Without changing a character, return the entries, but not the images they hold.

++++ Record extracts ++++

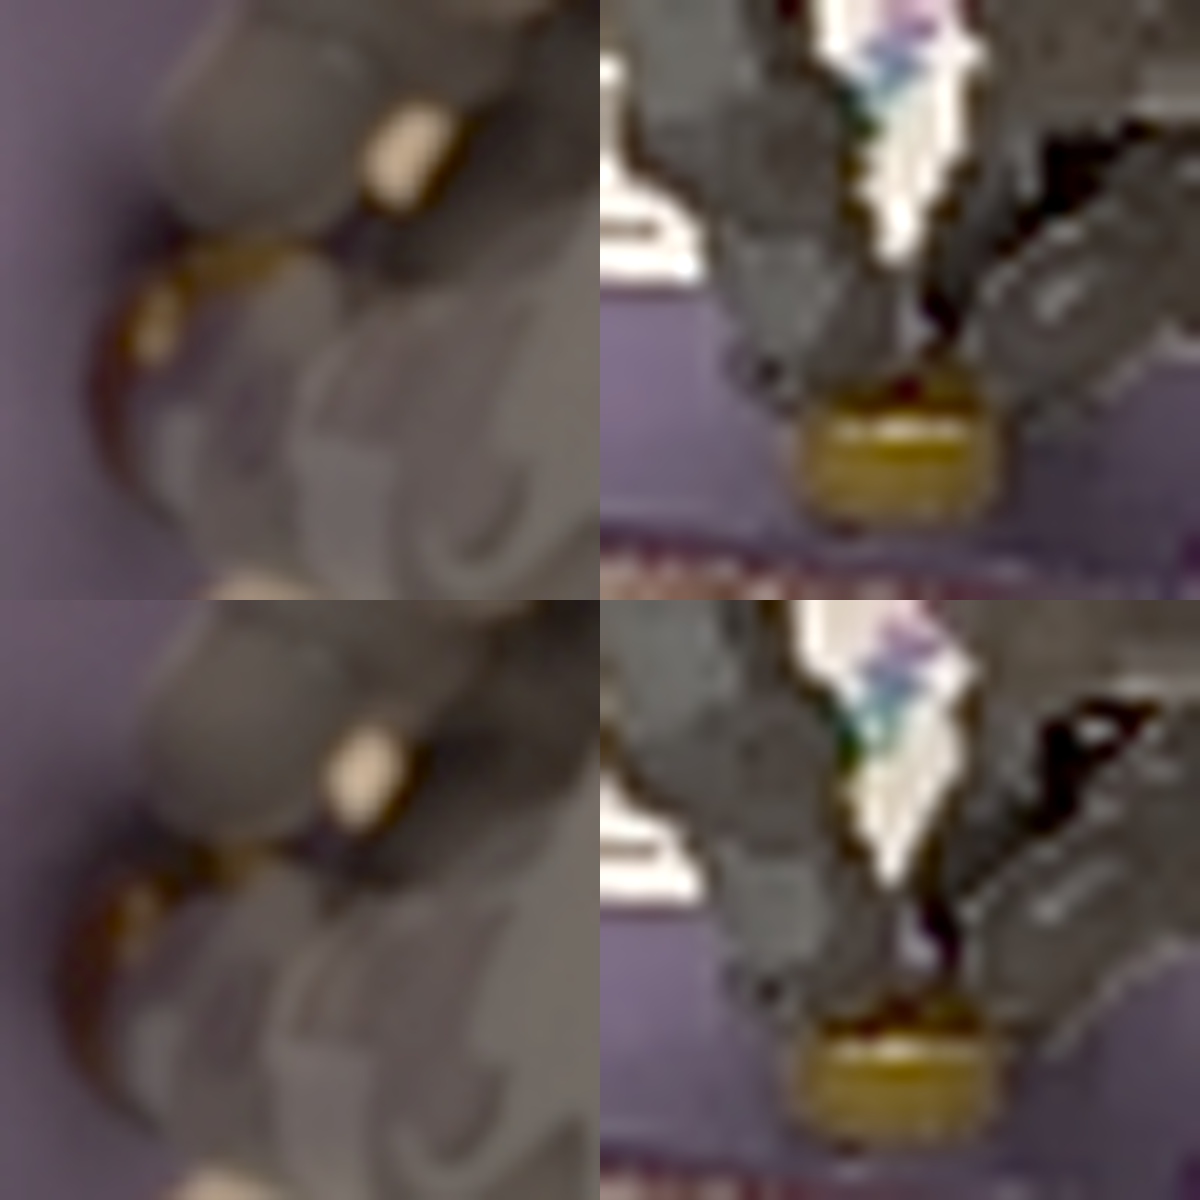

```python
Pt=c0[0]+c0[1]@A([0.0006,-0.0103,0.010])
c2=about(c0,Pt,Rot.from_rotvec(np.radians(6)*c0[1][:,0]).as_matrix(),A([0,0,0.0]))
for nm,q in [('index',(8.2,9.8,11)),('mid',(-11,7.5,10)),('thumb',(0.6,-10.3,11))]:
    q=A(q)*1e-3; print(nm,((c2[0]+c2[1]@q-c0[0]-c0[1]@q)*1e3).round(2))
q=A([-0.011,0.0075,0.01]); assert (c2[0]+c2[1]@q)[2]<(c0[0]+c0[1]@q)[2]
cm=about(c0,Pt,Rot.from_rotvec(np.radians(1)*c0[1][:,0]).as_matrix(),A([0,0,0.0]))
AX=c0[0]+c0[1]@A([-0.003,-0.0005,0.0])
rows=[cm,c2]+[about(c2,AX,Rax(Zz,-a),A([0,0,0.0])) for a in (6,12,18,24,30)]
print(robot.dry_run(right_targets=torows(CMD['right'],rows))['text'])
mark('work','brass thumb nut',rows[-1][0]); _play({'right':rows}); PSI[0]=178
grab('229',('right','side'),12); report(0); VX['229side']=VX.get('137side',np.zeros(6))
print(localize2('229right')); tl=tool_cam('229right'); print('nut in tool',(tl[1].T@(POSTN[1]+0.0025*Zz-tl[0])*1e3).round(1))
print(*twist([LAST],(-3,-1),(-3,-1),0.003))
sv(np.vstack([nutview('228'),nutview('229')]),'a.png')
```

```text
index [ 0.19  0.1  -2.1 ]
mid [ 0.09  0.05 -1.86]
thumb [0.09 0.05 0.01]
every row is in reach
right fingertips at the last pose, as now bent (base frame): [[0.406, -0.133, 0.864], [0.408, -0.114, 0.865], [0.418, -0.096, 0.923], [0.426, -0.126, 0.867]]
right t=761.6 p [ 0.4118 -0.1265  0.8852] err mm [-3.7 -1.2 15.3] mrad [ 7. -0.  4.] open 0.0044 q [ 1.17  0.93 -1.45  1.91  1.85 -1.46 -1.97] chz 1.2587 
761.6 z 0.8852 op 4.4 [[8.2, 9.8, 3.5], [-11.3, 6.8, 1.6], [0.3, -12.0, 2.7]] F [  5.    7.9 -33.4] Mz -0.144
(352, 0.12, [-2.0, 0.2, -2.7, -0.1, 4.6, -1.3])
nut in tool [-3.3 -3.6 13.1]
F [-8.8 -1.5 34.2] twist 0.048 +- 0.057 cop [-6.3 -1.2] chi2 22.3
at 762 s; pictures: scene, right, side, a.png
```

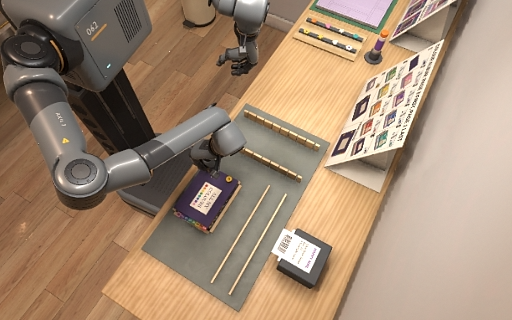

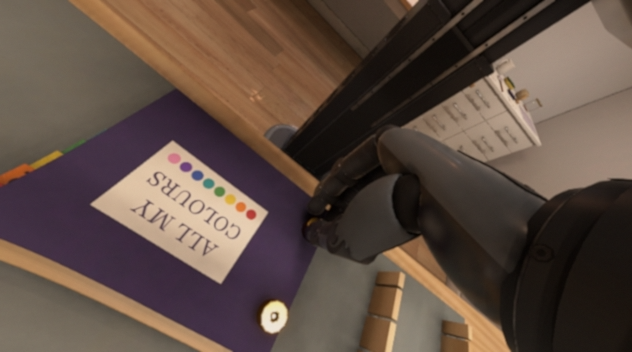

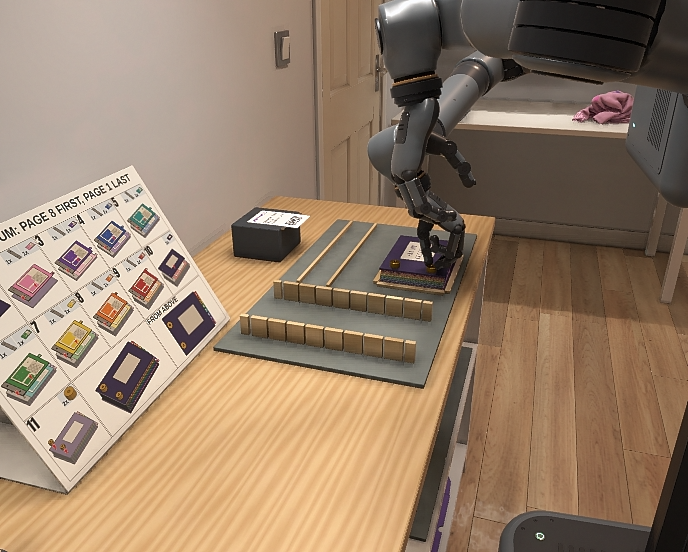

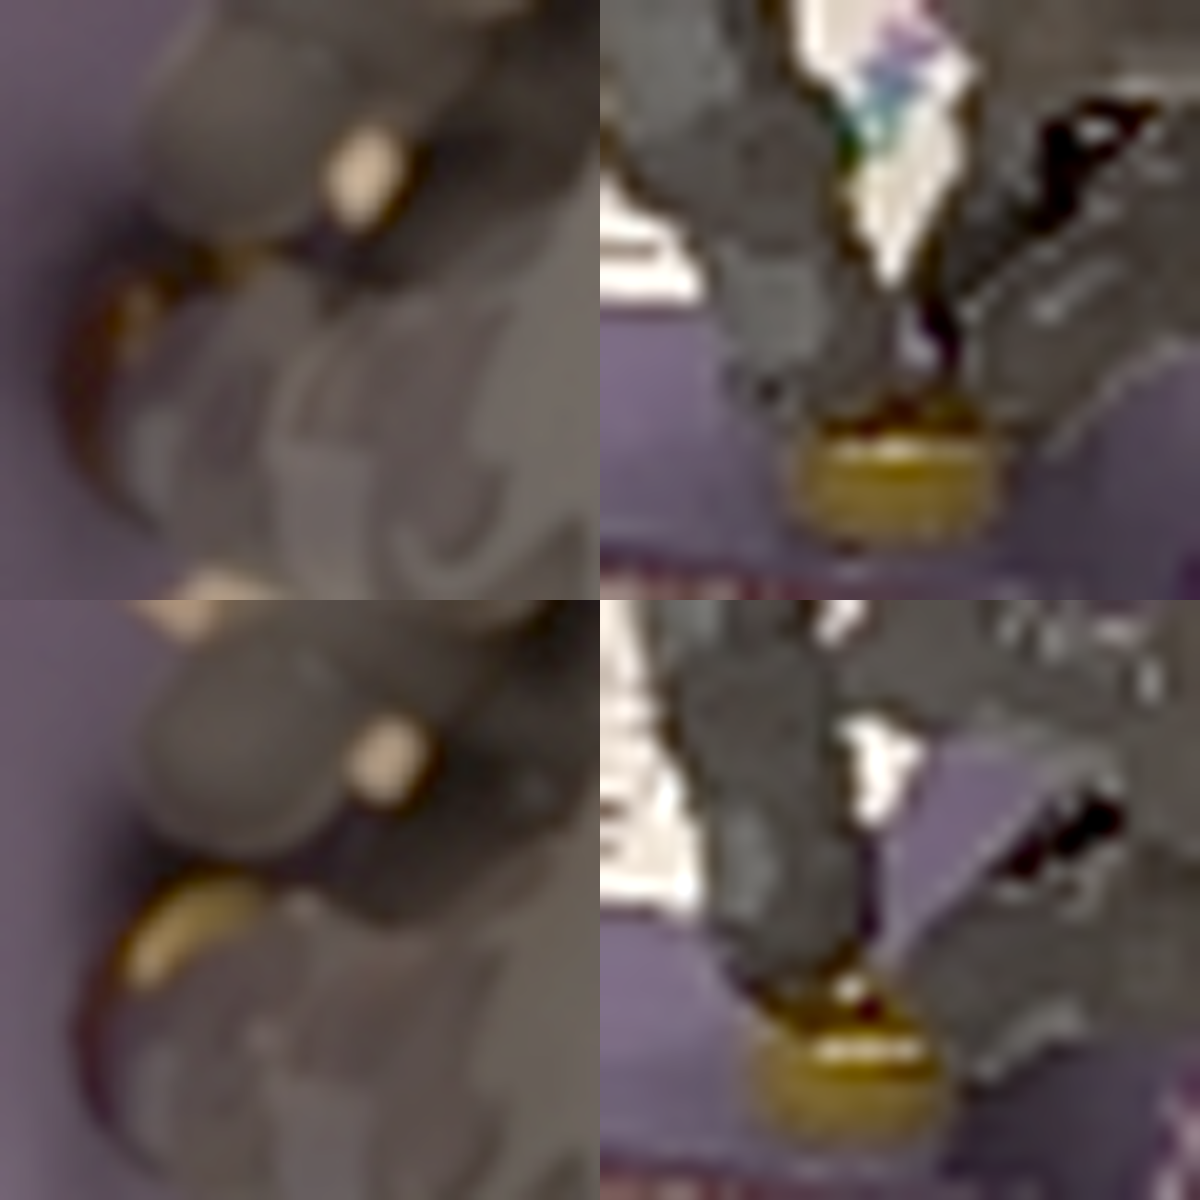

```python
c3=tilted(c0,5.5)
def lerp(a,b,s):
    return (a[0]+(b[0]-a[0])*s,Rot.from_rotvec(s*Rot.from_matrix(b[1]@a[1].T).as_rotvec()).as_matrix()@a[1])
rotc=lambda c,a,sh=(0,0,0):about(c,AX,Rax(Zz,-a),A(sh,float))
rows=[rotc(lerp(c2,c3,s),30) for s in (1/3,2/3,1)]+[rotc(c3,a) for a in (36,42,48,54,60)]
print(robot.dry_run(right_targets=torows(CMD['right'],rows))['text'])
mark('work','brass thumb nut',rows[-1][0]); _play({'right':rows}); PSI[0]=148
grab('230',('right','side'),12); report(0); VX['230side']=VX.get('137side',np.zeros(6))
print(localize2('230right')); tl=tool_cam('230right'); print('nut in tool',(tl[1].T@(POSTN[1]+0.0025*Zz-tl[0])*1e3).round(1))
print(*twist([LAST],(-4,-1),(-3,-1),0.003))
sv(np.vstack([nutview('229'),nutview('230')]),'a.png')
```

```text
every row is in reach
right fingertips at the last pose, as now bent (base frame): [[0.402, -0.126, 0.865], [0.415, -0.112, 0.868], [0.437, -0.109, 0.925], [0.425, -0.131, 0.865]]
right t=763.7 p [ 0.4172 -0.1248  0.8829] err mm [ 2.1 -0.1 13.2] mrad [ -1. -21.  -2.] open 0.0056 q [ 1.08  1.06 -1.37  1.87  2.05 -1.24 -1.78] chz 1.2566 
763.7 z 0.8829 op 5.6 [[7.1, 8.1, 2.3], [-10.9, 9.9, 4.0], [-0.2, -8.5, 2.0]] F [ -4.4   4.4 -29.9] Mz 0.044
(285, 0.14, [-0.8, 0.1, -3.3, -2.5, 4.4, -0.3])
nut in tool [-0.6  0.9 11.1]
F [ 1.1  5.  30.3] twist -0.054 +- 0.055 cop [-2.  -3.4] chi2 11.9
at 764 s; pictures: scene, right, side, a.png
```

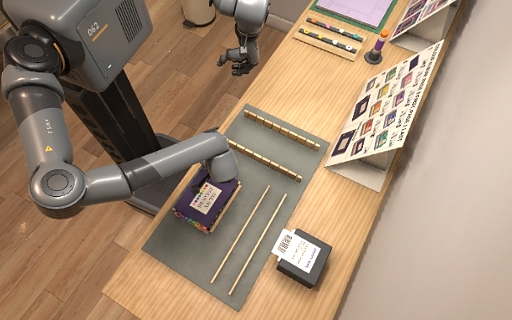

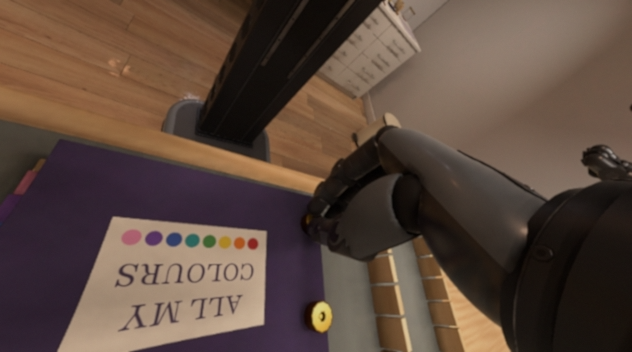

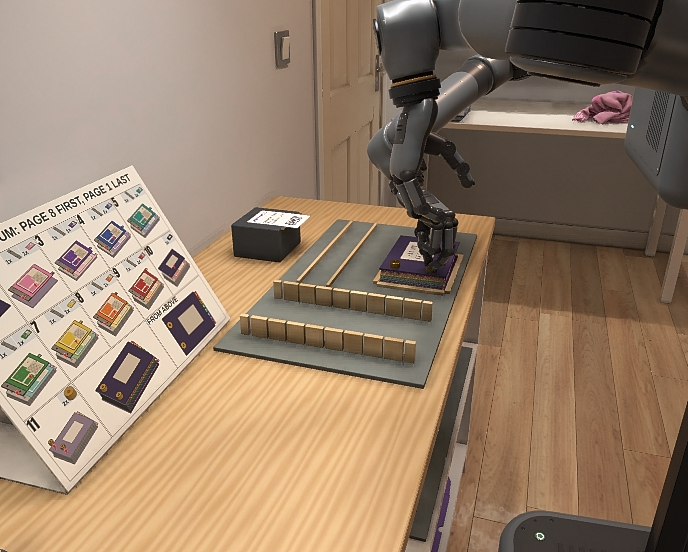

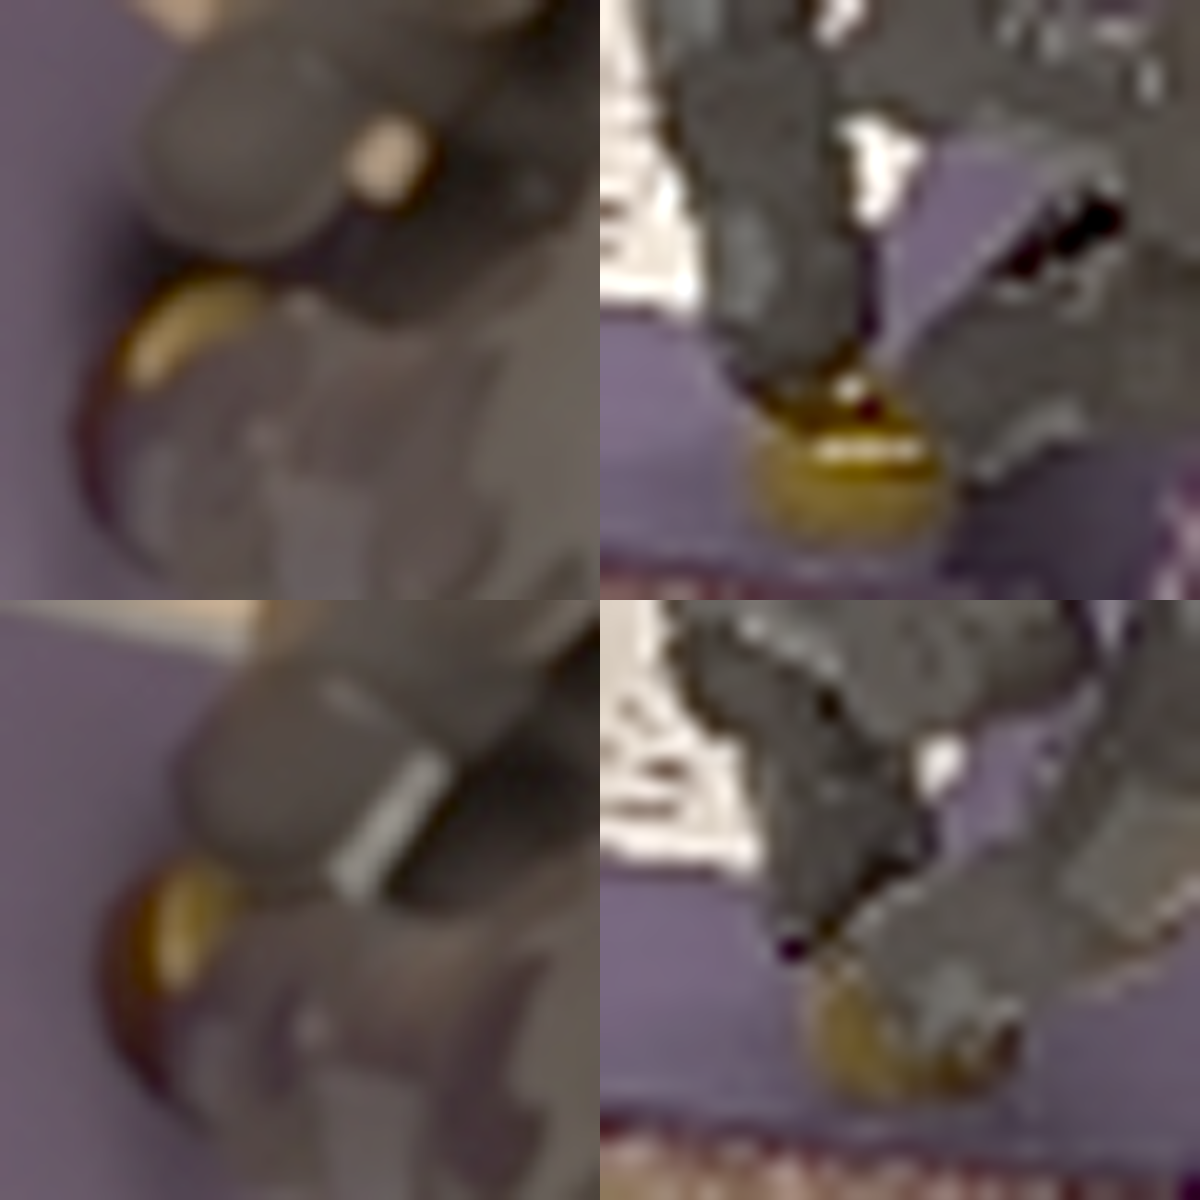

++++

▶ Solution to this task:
```python
Pt=c0[0]+c0[1]@A([0.0006,-0.0103,0.010])
c2=about(c0,Pt,Rot.from_rotvec(np.radians(6)*c0[1][:,0]).as_matrix(),A([0,0,0.0]))
for nm,q in [('index',(8.2,9.8,11)),('mid',(-11,7.5,10)),('thumb',(0.6,-10.3,11))]:
    q=A(q)*1e-3; print(nm,((c2[0]+c2[1]@q-c0[0]-c0[1]@q)*1e3).round(2))
q=A([-0.011,0.0075,0.01]); assert (c2[0]+c2[1]@q)[2]<(c0[0]+c0[1]@q)[2]
cm=about(c0,Pt,Rot.from_rotvec(np.radians(1)*c0[1][:,0]).as_matrix(),A([0,0,0.0]))
AX=c0[0]+c0[1]@A([-0.003,-0.0005,0.0])
rows=[cm,c2]+[about(c2,AX,Rax(Zz,-a),A([0,0,0.0])) for a in (6,12,18,24,30)]
print(robot.dry_run(right_targets=torows(CMD['right'],rows))['text'])
mark('work','brass thumb nut',rows[-1][0]); _play({'right':rows}); PSI[0]=178
grab('229',('right','side'),12); report(0); VX['229side']=VX.get('137side',np.zeros(6))
print(localize2('229right')); tl=tool_cam('229right'); print('nut in tool',(tl[1].T@(POSTN[1]+0.0025*Zz-tl[0])*1e3).round(1))
print(*twist([LAST],(-3,-1),(-3,-1),0.003))
sv(np.vstack([nutview('228'),nutview('229')]),'a.png')
```

```text
index [ 0.19  0.1  -2.1 ]
mid [ 0.09  0.05 -1.86]
thumb [0.09 0.05 0.01]
every row is in reach
right fingertips at the last pose, as now bent (base frame): [[0.406, -0.133, 0.864], [0.408, -0.114, 0.865], [0.418, -0.096, 0.923], [0.426, -0.126, 0.867]]
right t=761.6 p [ 0.4118 -0.1265  0.8852] err mm [-3.7 -1.2 15.3] mrad [ 7. -0.  4.] open 0.0044 q [ 1.17  0.93 -1.45  1.91  1.85 -1.46 -1.97] chz 1.2587 
761.6 z 0.8852 op 4.4 [[8.2, 9.8, 3.5], [-11.3, 6.8, 1.6], [0.3, -12.0, 2.7]] F [  5.    7.9 -33.4] Mz -0.144
(352, 0.12, [-2.0, 0.2, -2.7, -0.1, 4.6, -1.3])
nut in tool [-3.3 -3.6 13.1]
F [-8.8 -1.5 34.2] twist 0.048 +- 0.057 cop [-6.3 -1.2] chi2 22.3
at 762 s; pictures: scene, right, side, a.png
```





```python
c3=tilted(c0,5.5)
def lerp(a,b,s):
    return (a[0]+(b[0]-a[0])*s,Rot.from_rotvec(s*Rot.from_matrix(b[1]@a[1].T).as_rotvec()).as_matrix()@a[1])
rotc=lambda c,a,sh=(0,0,0):about(c,AX,Rax(Zz,-a),A(sh,float))
rows=[rotc(lerp(c2,c3,s),30) for s in (1/3,2/3,1)]+[rotc(c3,a) for a in (36,42,48,54,60)]
print(robot.dry_run(right_targets=torows(CMD['right'],rows))['text'])
mark('work','brass thumb nut',rows[-1][0]); _play({'right':rows}); PSI[0]=148
grab('230',('right','side'),12); report(0); VX['230side']=VX.get('137side',np.zeros(6))
print(localize2('230right')); tl=tool_cam('230right'); print('nut in tool',(tl[1].T@(POSTN[1]+0.0025*Zz-tl[0])*1e3).round(1))
print(*twist([LAST],(-4,-1),(-3,-1),0.003))
sv(np.vstack([nutview('229'),nutview('230')]),'a.png')
```

```text
every row is in reach
right fingertips at the last pose, as now bent (base frame): [[0.402, -0.126, 0.865], [0.415, -0.112, 0.868], [0.437, -0.109, 0.925], [0.425, -0.131, 0.865]]
right t=763.7 p [ 0.4172 -0.1248  0.8829] err mm [ 2.1 -0.1 13.2] mrad [ -1. -21.  -2.] open 0.0056 q [ 1.08  1.06 -1.37  1.87  2.05 -1.24 -1.78] chz 1.2566 
763.7 z 0.8829 op 5.6 [[7.1, 8.1, 2.3], [-10.9, 9.9, 4.0], [-0.2, -8.5, 2.0]] F [ -4.4   4.4 -29.9] Mz 0.044
(285, 0.14, [-0.8, 0.1, -3.3, -2.5, 4.4, -0.3])
nut in tool [-0.6  0.9 11.1]
F [ 1.1  5.  30.3] twist -0.054 +- 0.055 cop [-2.  -3.4] chi2 11.9
at 764 s; pictures: scene, right, side, a.png
```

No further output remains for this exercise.